Crazy Bil Lepp told the tale of his visit to a rodeo last year, and his participation in a Wild Cow Milking Contest. I noted his mention of "...the kind of vegan who won't even say 'Glad to meet you'..." His adventure included "...800 pounds of aggravated radical feminist bovine" and his punchline was: "Hell hath no fury like TWO women scorned!"

Frenetic Kevin Kling kept me so limp with laughter that I only managed one brief note and I don't remember the context exactly: "...brothers from other mothers and sisters of from other misters."

If you have not heard Andy Offut Irwin's Aunt Marguerite from Covington Georgia, you have missed a treat. He. has. her. down. I have Newton County roots myself. I have met that woman! She gives two examples of "The very defininition of a fool...": "some one who'd pay a dollar for a bottle of wahrter..." or "... buy a bale of pine straw in Jahrja." One of her neighbors would not go to the optician who recommended progressive lenses "... Ah'm a R'publican!"

The Midnight Cabaret was one of our favorites: Bill Harley ... and friends. Great music (What a keyboard artist is Bill's friend whose name I forget! I swear he rivals James Willis.) and some storytelling in between.
"The most radical thing in America is a longterm memory!"
He called Willy Chaflin and Barbara McBride Smith and a couple of others to the stage to help him with a hilarious "radio play". "That's like beating a dead horse of a different color!"
He talked of his father's laissez faire parenting style: "My Dad figured I was stupid enough to learn from my own mistakes." He sang his song "Daddy Played the Phonograph" and explained, "It's not enough to know how to play, you have to know how to listen too."

And he mused: "You can't see the story when you are in it."

As Bill finished up the evening he reminded us of Edgar Mitchell's awe-inspiring glimpse of the whole earth and famous exclamation: "Now I know why I have come so far."

Saturday, October 02, 2010

Friday at the National Storytelling Convention

What a great time we are having! Yesterday we spent many happy hours hearing stories and songs. We have heard several of my old favorites and several of my new favorites!

Kevin Kling's evil old woman walked "... grass dying around her feet...". Another of his characters "... didn't know coincidence: to a fool there's no such thing."

When John McCutcheon missed a word of a song he interjected: "When your memory goes ... forget it!"

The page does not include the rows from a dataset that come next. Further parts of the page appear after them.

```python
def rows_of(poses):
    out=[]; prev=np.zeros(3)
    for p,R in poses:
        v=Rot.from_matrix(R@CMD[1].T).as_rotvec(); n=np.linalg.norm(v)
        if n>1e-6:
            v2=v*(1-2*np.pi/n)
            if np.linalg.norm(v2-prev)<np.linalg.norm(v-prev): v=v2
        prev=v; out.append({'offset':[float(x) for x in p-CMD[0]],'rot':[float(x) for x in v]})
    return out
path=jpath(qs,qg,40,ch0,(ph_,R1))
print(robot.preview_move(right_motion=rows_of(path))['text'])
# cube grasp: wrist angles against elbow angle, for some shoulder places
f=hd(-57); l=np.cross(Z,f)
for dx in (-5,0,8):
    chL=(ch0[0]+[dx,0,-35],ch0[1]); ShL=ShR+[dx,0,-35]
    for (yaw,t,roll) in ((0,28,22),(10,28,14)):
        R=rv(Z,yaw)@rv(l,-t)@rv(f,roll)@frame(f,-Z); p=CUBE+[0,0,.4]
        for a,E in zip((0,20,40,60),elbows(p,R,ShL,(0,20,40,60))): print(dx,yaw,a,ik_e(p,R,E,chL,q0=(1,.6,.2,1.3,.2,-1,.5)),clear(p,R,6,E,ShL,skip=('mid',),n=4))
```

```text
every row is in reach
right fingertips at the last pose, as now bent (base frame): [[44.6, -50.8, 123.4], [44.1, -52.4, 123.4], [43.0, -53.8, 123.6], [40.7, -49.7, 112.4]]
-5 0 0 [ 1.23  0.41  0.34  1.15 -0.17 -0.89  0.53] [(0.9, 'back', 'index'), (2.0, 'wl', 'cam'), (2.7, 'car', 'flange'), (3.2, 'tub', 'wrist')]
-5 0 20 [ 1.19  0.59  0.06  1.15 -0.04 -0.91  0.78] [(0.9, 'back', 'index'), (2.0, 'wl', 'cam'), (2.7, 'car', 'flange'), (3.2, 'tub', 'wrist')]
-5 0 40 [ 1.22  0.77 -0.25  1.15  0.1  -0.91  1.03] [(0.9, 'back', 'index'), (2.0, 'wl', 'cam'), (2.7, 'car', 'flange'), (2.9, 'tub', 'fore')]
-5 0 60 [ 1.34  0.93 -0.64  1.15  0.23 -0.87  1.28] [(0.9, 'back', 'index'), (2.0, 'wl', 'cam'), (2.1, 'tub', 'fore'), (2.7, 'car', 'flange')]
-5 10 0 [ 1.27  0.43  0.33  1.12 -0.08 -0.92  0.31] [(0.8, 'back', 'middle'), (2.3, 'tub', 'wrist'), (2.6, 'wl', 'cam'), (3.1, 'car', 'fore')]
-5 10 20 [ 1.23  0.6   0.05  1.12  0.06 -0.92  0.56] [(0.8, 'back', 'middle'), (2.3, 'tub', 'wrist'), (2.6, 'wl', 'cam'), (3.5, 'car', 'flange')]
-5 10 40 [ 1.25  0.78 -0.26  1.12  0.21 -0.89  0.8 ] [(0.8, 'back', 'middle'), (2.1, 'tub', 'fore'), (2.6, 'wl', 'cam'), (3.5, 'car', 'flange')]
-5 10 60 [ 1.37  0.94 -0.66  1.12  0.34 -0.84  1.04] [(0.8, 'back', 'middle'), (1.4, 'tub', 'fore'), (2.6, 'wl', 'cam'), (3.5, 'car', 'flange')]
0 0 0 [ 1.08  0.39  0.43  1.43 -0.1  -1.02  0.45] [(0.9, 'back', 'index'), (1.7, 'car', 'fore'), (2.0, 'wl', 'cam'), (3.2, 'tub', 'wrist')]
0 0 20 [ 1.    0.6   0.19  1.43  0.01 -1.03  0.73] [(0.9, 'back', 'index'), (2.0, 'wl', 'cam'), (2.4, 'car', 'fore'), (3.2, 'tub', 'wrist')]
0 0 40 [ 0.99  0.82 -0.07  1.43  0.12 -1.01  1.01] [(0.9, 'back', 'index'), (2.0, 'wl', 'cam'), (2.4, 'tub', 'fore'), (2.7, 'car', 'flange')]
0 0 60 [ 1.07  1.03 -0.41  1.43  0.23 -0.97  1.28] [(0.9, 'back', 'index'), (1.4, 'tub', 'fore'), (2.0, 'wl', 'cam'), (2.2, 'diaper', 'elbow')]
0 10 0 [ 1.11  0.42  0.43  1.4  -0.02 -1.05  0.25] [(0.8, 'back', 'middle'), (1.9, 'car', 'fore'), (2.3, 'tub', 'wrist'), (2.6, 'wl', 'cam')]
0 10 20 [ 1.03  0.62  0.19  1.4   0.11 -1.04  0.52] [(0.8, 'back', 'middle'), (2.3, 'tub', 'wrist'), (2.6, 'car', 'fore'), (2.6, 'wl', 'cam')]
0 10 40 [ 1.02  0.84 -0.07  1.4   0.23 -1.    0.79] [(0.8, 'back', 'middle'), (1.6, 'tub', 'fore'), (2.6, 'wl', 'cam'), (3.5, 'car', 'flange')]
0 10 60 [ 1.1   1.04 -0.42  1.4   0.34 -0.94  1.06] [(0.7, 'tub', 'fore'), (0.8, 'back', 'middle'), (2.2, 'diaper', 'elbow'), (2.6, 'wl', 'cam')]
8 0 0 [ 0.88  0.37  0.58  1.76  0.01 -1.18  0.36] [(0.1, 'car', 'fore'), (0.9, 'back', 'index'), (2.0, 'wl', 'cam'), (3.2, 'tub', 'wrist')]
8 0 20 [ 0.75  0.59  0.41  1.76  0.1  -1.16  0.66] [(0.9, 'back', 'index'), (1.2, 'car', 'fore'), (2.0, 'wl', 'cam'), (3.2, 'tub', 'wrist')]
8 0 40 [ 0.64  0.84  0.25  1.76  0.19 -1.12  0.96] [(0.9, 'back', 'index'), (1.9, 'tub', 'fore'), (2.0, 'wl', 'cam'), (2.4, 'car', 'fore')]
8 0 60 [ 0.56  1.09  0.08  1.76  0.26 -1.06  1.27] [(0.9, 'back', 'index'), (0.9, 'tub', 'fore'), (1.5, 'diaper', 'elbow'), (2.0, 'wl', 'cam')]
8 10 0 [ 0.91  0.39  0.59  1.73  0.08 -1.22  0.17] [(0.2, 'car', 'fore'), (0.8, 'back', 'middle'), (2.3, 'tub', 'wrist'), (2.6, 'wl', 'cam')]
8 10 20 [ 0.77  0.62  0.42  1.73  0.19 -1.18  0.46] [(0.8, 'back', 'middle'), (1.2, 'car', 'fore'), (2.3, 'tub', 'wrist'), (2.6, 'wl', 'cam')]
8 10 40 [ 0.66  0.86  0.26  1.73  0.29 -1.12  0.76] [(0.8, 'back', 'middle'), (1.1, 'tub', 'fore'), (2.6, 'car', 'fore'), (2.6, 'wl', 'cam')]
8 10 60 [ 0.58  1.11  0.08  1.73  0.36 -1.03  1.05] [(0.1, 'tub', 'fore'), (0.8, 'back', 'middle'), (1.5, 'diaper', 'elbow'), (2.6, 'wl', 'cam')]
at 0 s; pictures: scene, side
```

My new facebook friend, Suzi Whaples, described one of her characters as "... madder'n a 'possum turned upright!" She is a-m-a-z-i-n-g!

Andy Offutt Irwin, another Georgia boy, explained that in the South folks think an "underwire bra" is redundant!

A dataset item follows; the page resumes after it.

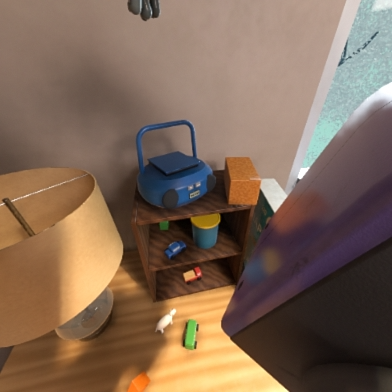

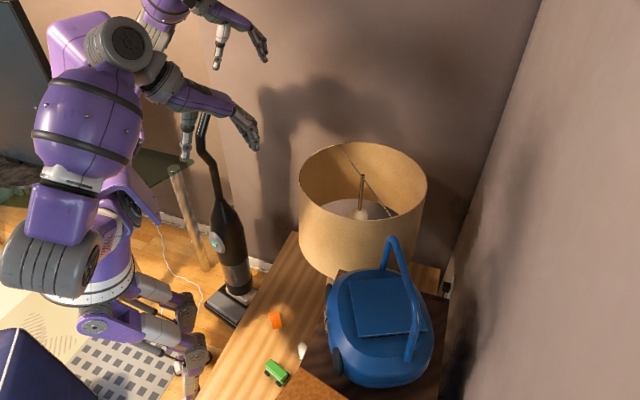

Corinne Stavish told the story of Sarah from the old lady's point-of-view. Imagine! (I remember, the first Sunday after Brannon Ruth Shaw was born, that James Sanders used the story of Abraham and Sarah in his children's sermon, then had me distribute my Baby Ruth candy bars. Hmmmm.)

Bill Lepp patiently gave the history of the invention of the Tiki Torch. Later he suggested that deerhunters would be more successful if they took a hint from car manufacturers. Cars are made ever more bullet-like, why not make bullets car-shaped. Why, wouldn't deer just jump right out in front of those things?

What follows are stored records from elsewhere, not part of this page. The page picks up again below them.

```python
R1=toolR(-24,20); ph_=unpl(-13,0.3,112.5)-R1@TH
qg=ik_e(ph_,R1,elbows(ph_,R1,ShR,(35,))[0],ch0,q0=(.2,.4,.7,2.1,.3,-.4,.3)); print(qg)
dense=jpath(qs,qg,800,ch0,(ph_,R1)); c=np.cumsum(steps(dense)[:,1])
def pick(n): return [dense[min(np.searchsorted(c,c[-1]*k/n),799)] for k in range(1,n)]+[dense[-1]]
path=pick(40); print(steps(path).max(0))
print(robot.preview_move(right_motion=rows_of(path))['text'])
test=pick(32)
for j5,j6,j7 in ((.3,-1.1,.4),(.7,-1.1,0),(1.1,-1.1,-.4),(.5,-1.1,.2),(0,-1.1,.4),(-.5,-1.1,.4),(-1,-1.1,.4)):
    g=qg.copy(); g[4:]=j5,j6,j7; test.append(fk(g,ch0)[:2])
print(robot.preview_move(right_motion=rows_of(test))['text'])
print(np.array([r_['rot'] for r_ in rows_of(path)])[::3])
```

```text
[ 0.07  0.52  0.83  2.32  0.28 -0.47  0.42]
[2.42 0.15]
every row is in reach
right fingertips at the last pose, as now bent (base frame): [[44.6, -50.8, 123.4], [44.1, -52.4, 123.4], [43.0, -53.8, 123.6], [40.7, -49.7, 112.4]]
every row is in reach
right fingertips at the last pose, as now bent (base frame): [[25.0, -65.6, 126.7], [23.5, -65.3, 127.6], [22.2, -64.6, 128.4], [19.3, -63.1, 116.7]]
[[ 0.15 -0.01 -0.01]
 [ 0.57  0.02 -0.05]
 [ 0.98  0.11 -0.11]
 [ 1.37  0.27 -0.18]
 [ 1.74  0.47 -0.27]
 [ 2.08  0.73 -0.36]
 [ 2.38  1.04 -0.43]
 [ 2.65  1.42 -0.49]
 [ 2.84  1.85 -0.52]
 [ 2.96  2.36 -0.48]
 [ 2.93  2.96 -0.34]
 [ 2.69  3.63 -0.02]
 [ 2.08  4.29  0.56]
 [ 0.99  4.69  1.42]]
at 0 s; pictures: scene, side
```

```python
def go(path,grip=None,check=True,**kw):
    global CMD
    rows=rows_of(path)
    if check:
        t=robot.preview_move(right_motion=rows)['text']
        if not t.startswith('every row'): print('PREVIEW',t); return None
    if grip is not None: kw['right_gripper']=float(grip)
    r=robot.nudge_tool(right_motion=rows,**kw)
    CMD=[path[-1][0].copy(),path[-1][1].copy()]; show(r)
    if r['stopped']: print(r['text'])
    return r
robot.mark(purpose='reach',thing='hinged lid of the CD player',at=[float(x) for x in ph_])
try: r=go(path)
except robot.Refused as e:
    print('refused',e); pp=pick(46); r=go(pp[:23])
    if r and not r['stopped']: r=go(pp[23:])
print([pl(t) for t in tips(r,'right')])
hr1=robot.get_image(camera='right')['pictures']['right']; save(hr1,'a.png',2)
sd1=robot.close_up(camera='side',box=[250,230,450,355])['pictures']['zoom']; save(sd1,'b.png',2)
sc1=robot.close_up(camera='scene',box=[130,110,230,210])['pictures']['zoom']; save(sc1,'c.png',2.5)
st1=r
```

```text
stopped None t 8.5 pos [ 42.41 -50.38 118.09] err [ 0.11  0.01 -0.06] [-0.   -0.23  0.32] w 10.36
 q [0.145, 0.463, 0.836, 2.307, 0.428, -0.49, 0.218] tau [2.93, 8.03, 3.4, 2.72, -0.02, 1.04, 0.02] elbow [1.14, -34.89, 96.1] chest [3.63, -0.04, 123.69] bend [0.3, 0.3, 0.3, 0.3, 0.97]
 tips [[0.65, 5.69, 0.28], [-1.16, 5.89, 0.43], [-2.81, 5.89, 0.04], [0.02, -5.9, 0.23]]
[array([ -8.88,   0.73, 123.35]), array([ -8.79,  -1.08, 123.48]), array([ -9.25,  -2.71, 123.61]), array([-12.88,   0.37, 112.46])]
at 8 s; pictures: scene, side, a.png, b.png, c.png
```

Michael Parent's semi-fictional cousin Artie, given the choice of having his pizza cut six or eight ways, chose six. He just wasn't sure he could eat as many as eight.

Carmen Deedy's father to Carmen's mom: "May God bless the tree that gave the wood that made the bed where you were conceived."

Frenchman Abbi Patrix: "Truth and falsehood live in the same house..." [points to noggin] "...and use the same door." [points to mouth].

Minton Sparks described Vicki Pickle's mother as "... smokin' herself into a bass..."

We started at 10 a.m. and finished up a few minutes after midnight, tired but happy.